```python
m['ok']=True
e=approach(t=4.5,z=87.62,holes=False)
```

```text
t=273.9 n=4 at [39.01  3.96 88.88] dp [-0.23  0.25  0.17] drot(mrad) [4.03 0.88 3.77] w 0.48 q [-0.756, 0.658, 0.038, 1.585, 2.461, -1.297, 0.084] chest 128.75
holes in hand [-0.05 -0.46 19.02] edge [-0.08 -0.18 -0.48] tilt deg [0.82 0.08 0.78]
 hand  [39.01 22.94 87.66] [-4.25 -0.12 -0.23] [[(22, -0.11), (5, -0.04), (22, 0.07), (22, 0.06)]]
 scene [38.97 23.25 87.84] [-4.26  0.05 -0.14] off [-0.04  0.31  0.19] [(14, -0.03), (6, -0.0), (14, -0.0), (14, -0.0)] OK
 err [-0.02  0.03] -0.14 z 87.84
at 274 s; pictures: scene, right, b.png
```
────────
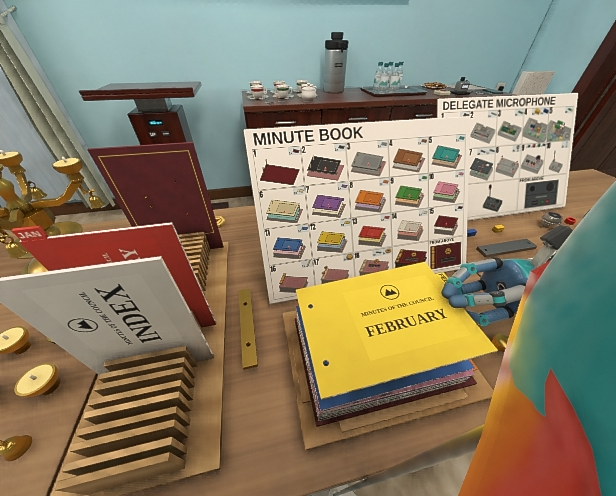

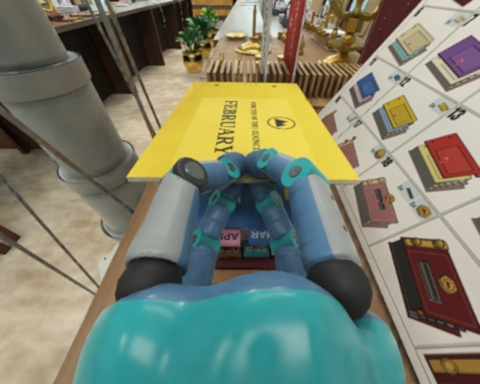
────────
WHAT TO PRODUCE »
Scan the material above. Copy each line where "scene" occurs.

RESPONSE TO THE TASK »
 scene [38.97 23.25 87.84] [-4.26  0.05 -0.14] off [-0.04  0.31  0.19] [(14, -0.03), (6, -0.0), (14, -0.0), (14, -0.0)] OK
at 274 s; pictures: scene, right, b.png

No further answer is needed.